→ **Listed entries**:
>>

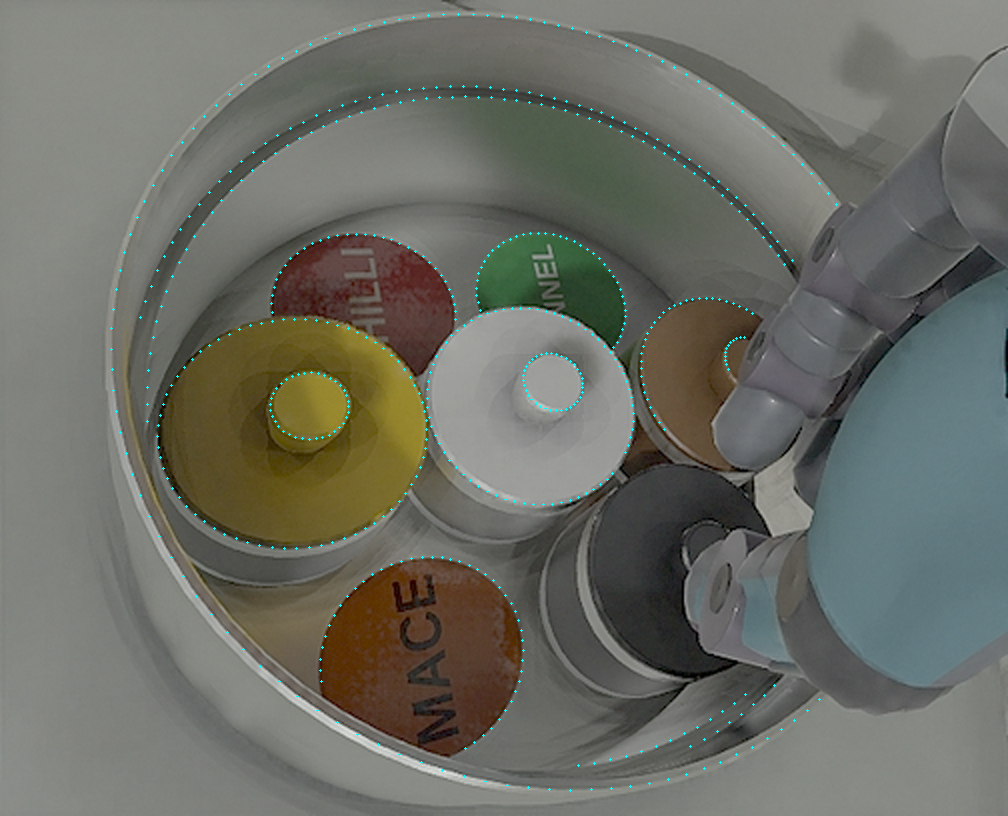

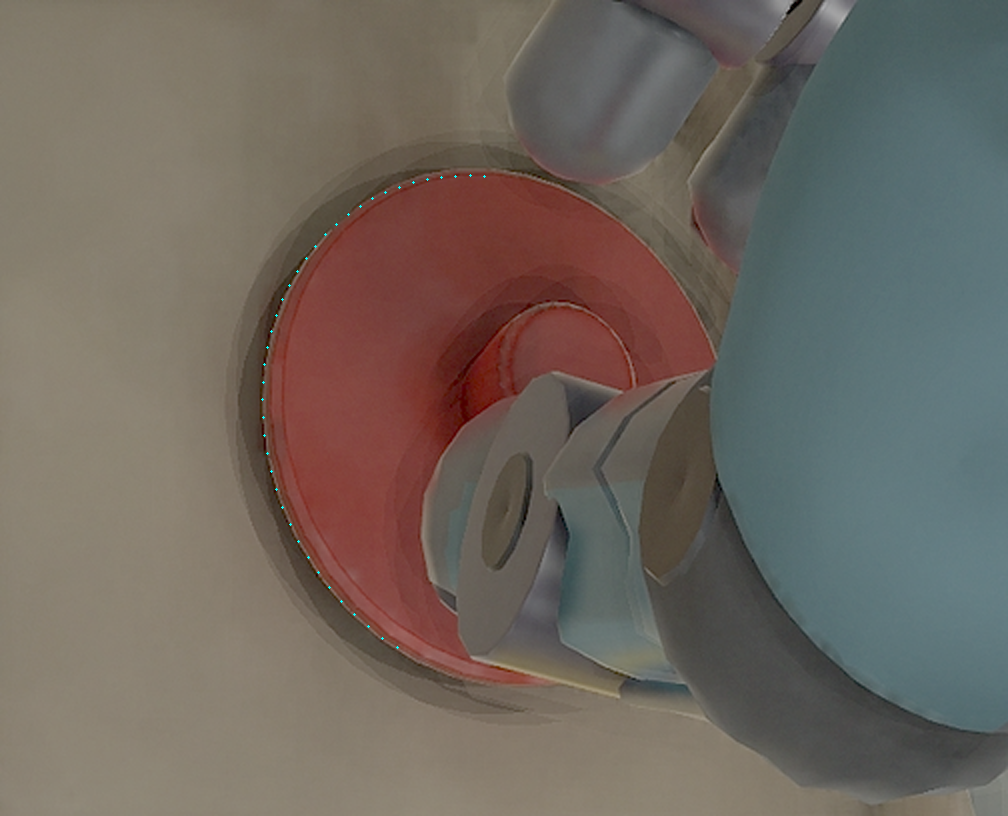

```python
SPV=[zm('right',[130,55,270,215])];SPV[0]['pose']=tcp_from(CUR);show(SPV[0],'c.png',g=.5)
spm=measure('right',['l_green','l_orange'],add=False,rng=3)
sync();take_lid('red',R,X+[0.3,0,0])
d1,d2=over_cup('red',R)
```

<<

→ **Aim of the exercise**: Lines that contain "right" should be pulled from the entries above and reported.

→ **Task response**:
SPV=[zm('right',[130,55,270,215])];SPV[0]['pose']=tcp_from(CUR);show(SPV[0],'c.png',g=.5)
spm=measure('right',['l_green','l_orange'],add=False,rng=3)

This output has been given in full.